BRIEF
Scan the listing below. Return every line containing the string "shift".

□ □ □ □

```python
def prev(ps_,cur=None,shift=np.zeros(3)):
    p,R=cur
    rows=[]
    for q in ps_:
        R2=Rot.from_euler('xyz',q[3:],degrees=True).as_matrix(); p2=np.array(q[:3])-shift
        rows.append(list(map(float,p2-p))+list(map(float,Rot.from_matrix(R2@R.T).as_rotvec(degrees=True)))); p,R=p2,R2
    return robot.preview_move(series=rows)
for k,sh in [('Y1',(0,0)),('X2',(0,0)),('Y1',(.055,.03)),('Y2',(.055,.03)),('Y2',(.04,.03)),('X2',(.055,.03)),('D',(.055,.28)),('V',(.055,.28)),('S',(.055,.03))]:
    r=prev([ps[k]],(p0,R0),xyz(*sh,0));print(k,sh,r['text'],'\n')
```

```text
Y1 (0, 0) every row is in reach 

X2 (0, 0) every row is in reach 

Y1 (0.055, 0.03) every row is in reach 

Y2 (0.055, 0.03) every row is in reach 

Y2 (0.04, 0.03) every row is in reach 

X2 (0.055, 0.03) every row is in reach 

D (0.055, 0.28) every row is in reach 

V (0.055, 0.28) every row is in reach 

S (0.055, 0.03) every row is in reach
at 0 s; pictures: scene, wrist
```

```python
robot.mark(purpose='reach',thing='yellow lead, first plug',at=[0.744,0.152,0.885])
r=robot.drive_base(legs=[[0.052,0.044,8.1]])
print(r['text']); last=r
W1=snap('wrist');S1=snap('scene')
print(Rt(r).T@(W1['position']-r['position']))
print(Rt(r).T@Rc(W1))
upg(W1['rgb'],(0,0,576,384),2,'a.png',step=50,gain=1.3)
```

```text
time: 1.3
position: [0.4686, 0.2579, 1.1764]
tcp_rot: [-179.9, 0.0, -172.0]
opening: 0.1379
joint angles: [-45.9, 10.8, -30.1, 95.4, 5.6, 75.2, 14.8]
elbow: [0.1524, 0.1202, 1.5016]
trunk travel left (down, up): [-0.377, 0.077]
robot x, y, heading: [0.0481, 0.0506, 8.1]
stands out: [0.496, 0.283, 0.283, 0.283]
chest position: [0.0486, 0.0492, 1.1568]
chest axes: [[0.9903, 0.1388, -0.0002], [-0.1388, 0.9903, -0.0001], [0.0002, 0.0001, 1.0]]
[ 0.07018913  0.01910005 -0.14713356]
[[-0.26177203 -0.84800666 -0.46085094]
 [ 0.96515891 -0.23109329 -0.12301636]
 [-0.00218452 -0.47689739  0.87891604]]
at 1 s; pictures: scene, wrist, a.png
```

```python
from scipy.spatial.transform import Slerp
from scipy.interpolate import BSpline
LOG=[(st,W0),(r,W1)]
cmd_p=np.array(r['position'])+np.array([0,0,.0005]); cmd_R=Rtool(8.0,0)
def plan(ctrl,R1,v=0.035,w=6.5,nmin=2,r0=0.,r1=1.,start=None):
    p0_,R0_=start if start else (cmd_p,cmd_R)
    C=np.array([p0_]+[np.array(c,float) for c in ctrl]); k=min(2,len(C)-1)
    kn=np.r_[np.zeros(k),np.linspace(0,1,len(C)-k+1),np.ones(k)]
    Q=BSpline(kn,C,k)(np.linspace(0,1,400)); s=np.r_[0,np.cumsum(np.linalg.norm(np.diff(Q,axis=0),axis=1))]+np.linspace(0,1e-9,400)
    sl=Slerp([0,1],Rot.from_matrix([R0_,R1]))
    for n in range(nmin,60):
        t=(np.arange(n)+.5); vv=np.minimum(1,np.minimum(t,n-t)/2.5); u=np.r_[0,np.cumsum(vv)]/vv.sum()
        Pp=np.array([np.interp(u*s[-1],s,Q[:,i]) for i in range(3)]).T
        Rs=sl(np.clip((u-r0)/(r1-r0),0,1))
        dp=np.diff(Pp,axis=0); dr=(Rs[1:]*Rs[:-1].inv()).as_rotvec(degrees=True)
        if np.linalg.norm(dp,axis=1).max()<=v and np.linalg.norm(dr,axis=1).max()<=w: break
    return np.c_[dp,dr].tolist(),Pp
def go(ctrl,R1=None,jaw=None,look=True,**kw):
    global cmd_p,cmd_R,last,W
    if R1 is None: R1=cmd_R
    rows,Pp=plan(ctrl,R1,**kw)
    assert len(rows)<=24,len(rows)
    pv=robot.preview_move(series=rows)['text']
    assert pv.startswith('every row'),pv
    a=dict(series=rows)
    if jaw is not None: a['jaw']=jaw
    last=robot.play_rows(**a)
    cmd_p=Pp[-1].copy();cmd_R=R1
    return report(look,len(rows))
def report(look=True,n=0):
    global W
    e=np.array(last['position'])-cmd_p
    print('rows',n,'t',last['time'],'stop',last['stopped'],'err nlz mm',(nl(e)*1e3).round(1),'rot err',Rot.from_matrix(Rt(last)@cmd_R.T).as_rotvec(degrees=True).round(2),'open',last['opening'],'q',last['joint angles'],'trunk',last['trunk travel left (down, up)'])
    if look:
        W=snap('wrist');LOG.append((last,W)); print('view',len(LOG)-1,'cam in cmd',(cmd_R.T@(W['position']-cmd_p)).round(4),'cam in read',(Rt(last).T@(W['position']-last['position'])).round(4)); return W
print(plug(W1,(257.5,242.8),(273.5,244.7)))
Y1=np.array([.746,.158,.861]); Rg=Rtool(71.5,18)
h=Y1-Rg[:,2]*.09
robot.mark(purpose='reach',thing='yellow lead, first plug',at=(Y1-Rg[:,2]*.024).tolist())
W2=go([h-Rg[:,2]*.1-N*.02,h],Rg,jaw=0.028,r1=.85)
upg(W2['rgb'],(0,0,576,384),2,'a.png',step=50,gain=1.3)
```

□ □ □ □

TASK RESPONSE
def prev(ps_,cur=None,shift=np.zeros(3)):
        R2=Rot.from_euler('xyz',q[3:],degrees=True).as_matrix(); p2=np.array(q[:3])-shift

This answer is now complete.